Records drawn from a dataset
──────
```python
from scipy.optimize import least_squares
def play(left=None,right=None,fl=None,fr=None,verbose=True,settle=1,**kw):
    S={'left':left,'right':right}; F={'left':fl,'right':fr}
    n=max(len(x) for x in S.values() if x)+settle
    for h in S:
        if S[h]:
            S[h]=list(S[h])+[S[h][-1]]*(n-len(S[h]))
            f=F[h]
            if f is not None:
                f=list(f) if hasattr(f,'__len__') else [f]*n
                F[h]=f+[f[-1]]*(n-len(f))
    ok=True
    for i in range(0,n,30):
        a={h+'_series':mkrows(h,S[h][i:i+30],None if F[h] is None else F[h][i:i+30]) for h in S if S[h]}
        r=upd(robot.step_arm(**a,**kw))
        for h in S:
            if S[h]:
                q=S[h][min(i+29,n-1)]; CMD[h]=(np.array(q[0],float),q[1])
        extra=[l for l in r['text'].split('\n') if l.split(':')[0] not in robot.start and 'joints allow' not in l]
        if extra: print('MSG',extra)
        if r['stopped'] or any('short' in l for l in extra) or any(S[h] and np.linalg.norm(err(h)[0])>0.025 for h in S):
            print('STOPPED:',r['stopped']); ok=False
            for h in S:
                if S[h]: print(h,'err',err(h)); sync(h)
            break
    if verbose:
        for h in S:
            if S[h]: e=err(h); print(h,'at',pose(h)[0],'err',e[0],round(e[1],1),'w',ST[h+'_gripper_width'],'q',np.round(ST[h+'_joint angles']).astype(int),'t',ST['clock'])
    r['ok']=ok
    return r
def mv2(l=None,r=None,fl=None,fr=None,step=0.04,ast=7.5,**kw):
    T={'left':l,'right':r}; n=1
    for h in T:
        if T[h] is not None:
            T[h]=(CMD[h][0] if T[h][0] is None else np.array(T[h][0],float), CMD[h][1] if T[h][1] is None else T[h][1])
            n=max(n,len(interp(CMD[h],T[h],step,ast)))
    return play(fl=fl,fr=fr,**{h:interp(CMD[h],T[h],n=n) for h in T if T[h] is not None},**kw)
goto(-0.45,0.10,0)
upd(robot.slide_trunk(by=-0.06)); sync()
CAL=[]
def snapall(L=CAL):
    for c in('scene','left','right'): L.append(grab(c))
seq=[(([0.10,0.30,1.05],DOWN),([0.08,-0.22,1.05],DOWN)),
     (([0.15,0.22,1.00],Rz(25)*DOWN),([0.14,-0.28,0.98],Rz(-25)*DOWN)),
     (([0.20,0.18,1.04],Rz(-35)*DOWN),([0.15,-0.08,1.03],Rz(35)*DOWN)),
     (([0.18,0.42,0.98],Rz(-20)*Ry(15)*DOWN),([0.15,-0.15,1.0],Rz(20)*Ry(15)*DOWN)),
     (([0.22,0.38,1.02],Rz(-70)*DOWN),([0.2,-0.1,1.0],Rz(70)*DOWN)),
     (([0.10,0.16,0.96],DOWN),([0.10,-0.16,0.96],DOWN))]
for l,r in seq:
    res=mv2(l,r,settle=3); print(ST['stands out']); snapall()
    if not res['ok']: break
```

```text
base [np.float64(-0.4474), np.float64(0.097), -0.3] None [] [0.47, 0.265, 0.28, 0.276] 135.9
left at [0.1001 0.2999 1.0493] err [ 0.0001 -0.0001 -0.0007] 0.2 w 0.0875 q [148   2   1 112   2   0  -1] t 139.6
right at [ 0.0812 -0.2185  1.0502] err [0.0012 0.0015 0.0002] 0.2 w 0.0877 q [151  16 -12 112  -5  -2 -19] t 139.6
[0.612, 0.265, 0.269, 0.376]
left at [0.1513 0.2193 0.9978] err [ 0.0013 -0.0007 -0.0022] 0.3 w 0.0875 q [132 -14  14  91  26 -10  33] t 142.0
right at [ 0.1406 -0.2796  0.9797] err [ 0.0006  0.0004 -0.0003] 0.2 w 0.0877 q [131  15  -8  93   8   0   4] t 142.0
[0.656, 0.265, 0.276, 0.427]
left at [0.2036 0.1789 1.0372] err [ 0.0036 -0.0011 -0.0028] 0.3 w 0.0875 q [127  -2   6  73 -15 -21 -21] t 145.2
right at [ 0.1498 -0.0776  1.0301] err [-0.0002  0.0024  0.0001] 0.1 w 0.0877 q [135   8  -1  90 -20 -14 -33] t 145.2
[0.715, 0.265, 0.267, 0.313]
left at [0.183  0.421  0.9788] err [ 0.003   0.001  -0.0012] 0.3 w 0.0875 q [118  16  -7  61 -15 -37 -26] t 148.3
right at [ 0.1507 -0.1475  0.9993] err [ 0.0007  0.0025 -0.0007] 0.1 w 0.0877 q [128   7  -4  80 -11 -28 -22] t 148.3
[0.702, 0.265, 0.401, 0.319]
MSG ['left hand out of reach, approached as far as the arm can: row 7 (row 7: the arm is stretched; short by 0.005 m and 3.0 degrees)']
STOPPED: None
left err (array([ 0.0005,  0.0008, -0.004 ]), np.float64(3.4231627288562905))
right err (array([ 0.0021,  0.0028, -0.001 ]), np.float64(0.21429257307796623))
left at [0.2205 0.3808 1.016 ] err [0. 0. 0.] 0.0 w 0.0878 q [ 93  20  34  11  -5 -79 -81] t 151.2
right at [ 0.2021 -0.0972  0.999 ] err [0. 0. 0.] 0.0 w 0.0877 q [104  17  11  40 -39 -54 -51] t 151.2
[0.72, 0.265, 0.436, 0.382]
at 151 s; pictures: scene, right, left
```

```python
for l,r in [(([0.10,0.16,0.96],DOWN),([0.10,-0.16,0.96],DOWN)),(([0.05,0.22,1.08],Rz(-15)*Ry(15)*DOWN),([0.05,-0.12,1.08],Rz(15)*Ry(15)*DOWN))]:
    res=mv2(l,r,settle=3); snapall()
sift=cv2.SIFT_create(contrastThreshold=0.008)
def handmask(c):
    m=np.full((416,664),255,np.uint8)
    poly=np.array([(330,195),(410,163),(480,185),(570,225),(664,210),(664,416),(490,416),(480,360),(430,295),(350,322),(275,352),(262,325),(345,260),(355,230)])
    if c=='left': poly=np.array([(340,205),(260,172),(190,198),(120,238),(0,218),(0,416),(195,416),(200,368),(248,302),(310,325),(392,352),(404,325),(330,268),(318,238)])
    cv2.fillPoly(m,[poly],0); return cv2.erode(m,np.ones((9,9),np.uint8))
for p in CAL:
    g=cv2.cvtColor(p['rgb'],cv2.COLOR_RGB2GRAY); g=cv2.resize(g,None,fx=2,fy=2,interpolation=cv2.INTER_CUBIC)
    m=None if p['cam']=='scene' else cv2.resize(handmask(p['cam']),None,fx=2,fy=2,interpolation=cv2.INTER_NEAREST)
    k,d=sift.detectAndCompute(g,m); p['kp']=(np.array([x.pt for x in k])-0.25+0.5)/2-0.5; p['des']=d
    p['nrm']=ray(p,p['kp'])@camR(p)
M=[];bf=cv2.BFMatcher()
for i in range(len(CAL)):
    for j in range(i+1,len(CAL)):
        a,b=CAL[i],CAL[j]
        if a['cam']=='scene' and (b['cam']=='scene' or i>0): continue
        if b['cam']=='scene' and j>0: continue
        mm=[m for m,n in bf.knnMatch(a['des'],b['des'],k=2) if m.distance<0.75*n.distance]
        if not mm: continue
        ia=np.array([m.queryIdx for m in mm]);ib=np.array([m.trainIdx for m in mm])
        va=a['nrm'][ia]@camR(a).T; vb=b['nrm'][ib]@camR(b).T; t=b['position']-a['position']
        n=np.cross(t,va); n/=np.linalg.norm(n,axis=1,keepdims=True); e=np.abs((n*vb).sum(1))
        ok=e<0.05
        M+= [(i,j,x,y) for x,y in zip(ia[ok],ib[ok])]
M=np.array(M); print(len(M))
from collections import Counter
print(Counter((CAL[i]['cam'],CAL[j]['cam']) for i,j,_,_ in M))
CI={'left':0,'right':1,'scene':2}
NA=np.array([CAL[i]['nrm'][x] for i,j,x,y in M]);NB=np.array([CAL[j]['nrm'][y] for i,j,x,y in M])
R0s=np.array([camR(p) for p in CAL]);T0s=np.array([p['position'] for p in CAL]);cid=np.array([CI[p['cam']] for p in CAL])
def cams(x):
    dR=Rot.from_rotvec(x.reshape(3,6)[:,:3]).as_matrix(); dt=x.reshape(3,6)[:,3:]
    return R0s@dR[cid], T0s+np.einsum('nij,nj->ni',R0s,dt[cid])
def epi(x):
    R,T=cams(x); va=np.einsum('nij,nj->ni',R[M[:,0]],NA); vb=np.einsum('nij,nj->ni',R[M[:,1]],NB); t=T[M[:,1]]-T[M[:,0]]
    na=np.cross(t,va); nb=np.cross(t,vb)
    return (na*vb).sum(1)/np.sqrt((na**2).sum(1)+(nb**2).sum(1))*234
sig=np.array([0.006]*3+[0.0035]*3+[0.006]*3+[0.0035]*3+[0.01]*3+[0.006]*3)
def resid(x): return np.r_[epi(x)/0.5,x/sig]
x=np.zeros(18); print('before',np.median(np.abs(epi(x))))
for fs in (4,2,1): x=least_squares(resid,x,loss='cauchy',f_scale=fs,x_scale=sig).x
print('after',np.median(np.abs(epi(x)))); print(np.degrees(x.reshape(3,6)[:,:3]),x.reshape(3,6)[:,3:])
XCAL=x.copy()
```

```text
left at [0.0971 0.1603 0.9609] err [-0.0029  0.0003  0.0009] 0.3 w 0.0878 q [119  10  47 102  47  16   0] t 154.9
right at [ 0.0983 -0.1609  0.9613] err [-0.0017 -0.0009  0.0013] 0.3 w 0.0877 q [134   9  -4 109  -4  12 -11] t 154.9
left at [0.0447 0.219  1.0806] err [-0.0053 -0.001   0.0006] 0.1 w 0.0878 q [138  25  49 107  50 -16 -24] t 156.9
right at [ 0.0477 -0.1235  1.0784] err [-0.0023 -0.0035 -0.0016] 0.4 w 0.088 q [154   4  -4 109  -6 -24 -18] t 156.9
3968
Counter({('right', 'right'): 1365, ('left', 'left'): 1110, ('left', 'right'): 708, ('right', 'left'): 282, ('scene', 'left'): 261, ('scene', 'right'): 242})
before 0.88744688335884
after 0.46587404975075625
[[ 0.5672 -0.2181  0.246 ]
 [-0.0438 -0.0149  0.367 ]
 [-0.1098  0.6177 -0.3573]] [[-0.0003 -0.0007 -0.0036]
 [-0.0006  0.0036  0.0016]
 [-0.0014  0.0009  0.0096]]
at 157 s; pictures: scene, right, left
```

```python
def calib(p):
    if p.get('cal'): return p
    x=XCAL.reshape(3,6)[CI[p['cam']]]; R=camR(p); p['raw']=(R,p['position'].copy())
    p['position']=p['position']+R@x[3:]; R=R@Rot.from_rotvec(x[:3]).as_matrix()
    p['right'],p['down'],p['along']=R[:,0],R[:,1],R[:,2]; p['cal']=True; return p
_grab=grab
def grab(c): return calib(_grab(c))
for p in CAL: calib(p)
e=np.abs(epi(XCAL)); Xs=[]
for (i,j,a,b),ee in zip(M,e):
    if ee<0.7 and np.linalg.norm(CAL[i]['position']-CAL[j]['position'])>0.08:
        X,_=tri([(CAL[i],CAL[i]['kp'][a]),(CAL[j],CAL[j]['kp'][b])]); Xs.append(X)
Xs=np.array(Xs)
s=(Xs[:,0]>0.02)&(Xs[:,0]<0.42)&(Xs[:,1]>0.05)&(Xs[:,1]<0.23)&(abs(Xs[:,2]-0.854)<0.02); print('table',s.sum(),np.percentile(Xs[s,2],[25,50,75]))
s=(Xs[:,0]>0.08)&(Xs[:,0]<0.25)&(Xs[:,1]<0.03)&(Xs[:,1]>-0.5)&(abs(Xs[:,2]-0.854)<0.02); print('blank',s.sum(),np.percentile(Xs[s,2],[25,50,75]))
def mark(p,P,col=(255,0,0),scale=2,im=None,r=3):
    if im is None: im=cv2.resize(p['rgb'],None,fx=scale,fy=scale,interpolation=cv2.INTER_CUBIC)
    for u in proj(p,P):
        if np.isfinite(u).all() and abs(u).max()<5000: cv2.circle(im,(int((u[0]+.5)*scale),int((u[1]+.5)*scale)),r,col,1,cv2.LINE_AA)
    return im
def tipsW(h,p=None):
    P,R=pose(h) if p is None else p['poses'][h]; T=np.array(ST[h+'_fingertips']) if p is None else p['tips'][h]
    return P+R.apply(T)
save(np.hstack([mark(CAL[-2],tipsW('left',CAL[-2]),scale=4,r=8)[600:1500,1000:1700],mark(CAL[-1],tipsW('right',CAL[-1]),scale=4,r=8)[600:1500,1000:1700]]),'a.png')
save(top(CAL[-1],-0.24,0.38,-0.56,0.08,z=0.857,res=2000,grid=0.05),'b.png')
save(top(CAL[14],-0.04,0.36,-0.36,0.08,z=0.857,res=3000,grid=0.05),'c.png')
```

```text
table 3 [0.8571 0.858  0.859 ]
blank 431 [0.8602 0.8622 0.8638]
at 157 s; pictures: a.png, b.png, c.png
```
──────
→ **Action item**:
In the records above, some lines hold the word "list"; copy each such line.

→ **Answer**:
            S[h]=list(S[h])+[S[h][-1]]*(n-len(S[h]))
                f=list(f) if hasattr(f,'__len__') else [f]*n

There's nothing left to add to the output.